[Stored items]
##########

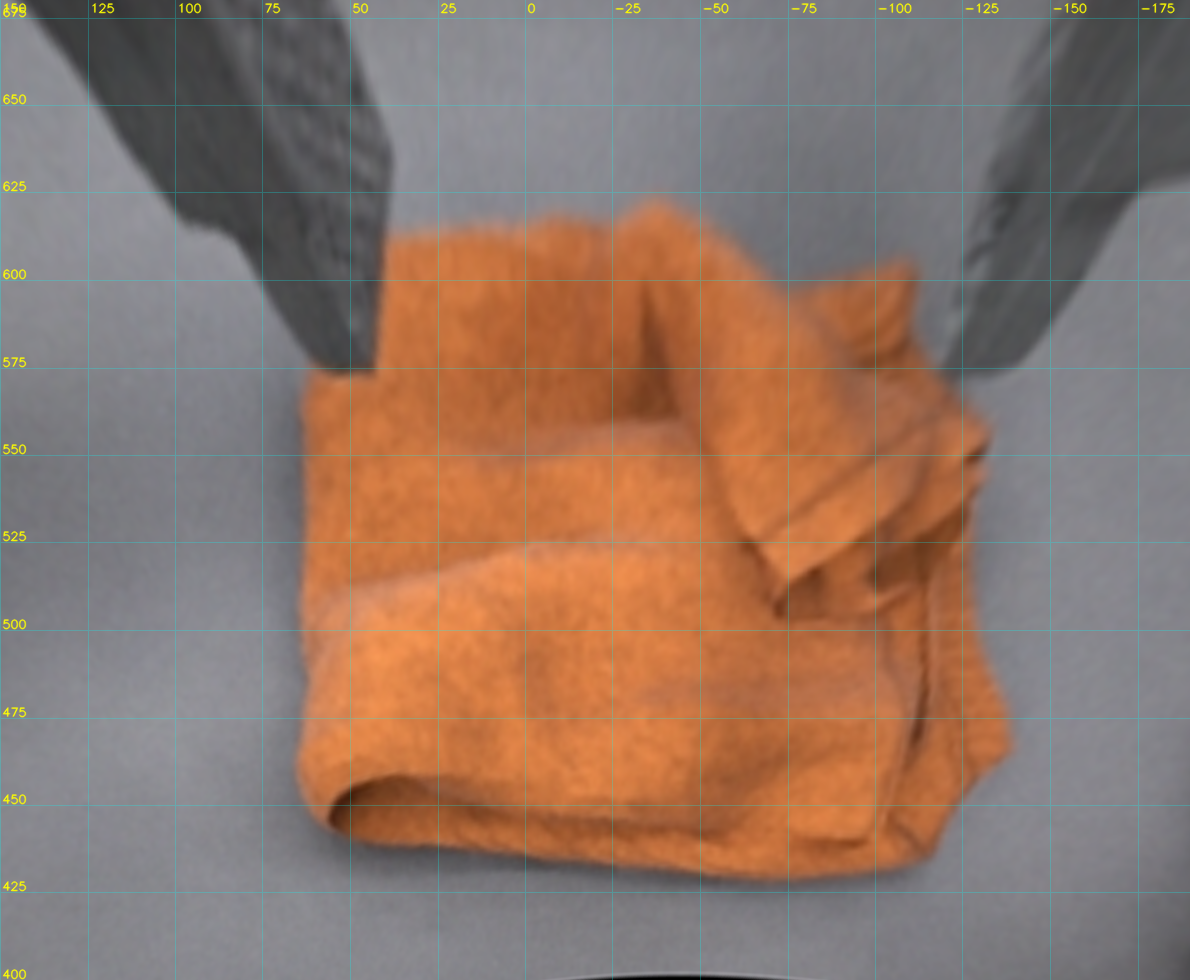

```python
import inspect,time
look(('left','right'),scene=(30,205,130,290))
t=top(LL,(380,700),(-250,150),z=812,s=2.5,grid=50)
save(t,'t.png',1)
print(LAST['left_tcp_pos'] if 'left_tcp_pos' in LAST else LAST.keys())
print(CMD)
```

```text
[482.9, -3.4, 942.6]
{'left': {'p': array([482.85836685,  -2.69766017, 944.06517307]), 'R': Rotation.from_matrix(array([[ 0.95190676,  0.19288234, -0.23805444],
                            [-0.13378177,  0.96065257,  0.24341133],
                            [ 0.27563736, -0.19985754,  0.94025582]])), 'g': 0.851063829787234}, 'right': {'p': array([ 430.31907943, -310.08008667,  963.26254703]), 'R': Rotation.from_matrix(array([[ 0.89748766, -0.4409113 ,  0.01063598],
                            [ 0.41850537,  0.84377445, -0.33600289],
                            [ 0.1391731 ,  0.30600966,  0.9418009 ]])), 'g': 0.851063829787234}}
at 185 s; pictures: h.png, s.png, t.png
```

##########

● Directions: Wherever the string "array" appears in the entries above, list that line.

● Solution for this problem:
{'left': {'p': array([482.85836685,  -2.69766017, 944.06517307]), 'R': Rotation.from_matrix(array([[ 0.95190676,  0.19288234, -0.23805444],
                            [ 0.27563736, -0.19985754,  0.94025582]])), 'g': 0.851063829787234}, 'right': {'p': array([ 430.31907943, -310.08008667,  963.26254703]), 'R': Rotation.from_matrix(array([[ 0.89748766, -0.4409113 ,  0.01063598],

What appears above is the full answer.